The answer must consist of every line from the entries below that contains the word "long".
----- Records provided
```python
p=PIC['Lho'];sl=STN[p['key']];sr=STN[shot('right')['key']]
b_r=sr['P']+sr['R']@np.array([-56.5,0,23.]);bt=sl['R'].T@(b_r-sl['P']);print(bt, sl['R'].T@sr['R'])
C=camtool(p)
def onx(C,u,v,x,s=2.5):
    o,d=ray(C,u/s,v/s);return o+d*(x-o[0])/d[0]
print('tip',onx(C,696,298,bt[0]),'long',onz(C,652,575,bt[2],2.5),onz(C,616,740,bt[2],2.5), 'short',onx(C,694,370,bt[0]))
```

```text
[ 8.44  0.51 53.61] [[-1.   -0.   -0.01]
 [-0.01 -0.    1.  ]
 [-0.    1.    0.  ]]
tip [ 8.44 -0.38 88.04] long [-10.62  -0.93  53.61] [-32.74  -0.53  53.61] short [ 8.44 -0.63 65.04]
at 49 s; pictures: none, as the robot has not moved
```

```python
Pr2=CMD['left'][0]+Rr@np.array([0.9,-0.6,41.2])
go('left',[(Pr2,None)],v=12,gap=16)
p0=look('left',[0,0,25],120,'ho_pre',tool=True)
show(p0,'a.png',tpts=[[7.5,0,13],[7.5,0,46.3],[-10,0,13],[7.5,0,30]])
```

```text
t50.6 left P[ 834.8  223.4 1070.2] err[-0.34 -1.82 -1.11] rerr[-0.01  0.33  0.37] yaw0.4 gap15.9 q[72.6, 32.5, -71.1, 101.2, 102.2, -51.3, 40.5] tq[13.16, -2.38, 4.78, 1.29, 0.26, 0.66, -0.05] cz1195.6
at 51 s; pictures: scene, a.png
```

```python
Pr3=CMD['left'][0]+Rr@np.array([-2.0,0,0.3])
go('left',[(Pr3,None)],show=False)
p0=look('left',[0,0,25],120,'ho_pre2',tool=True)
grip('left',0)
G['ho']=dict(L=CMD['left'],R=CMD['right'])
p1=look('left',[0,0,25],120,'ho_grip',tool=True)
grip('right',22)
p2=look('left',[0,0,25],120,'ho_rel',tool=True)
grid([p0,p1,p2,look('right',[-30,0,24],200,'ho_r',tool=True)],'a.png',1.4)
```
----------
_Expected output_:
print('tip',onx(C,696,298,bt[0]),'long',onz(C,652,575,bt[2],2.5),onz(C,616,740,bt[2],2.5), 'short',onx(C,694,370,bt[0]))
tip [ 8.44 -0.38 88.04] long [-10.62  -0.93  53.61] [-32.74  -0.53  53.61] short [ 8.44 -0.63 65.04]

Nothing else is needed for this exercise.